CS 785: Multiagent Systems: Games, Algorithms, Evolution

Prerequisites

PG standing or CS365, CS345

Course Contents:

We will explore decision making behaviour in communities of agents and in particular how information is used, produced and transmitted in such situations. We will study game theoretic and evolutionary approaches (with an algorithmic emphasis) to model such behaviour and try to understand what implications the results have for problems in biology and in human and non-human communities. (The course will not be concerned with distributed AI or cooperative problem solving by software agents.)

Topics:

  1. Biological and human communities - structure and properties.
  2. Competition, cooperation, evolution.
  3. What is a game? Non evolutionary and evolutionary games. Numerous examples from biology, economics, decision theory, social choice etc.
  4. Payoffs, strategies - pure, mixed, behavioural. Stability and equilibrium.
  5. Information production, transmission and use in games.
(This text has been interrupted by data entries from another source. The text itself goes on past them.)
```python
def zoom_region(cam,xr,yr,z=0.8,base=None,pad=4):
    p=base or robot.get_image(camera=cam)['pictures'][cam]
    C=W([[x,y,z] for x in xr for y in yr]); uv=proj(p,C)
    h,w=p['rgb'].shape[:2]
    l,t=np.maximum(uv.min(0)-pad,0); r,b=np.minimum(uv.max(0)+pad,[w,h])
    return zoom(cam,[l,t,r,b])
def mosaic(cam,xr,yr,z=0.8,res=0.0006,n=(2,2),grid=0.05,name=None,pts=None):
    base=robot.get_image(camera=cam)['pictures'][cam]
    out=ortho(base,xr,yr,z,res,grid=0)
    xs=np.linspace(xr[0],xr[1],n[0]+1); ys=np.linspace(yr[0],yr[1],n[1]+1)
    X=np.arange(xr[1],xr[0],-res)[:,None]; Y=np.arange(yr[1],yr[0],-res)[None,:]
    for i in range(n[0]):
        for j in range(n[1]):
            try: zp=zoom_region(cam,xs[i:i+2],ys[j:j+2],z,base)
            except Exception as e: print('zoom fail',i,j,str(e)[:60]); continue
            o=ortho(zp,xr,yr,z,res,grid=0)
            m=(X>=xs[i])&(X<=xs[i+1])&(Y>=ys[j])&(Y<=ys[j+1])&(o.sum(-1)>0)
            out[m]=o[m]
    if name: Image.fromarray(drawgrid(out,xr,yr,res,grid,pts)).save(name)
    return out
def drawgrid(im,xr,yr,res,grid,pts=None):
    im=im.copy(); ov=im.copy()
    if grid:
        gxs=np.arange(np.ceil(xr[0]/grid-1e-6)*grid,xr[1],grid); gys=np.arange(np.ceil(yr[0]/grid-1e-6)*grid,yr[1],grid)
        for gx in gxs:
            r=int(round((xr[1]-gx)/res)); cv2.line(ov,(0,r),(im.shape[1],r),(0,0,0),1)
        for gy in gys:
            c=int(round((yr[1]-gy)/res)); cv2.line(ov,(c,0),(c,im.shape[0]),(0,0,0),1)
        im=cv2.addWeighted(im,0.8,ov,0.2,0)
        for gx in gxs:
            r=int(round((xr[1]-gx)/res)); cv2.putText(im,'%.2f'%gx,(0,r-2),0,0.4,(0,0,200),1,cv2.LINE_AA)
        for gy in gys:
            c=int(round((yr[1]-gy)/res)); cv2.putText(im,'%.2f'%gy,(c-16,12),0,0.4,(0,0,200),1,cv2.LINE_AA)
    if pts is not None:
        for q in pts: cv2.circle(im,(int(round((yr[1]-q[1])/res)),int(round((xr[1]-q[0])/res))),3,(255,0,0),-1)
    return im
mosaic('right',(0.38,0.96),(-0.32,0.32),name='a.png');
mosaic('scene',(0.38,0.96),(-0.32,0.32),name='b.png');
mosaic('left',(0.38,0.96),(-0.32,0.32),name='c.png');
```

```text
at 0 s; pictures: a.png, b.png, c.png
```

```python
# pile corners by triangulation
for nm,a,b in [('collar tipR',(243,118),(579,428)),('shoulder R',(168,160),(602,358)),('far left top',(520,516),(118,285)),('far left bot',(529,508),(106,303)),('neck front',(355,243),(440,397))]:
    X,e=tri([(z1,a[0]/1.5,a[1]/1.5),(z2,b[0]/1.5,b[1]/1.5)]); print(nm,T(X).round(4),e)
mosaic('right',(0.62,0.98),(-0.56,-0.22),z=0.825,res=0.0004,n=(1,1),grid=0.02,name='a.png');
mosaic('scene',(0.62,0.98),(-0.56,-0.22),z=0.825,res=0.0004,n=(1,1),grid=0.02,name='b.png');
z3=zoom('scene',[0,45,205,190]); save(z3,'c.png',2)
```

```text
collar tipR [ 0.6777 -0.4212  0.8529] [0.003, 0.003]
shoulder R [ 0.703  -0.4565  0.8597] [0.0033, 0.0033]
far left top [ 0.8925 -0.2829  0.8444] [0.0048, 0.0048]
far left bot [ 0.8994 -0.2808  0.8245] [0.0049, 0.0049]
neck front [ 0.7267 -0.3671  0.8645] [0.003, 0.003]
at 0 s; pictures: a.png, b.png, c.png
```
Rationality, common knowledge.
  6. Competition, non-cooperation and the corresponding games.
  7. Cooperation and related games.
  8. Dynamic models and evolutionary games.
  9. Fairness, trust, reputation in decision making and games.
  10. Public goods, the commons and related problems.
  11. Brief introduction to mechanism design.

Books and References:

  1. Yoav Shoham, Kevin Leyton-Brown, Multiagent Systems: Algorithmic, Game Theoretic and Logical Foundations, Cambridge University Press, 2009.
  2. Hans Peters, Game Theory: A Multi-leveled Approach, Springer, 2008.
  3. Noam Nisan, Tim Roughgarden, Vijay Vazirani, Algorithmic Game Theory, Cambridge University Press, 2007.
  4. Martin Nowak, Evolutionary Dynamics: Exploring the Equations of Life, Belnap Press, 2006.
  5. Karl Sigmund, The Calculus of Selfishness, Princeton University Press, 2010.
  6. Research papers.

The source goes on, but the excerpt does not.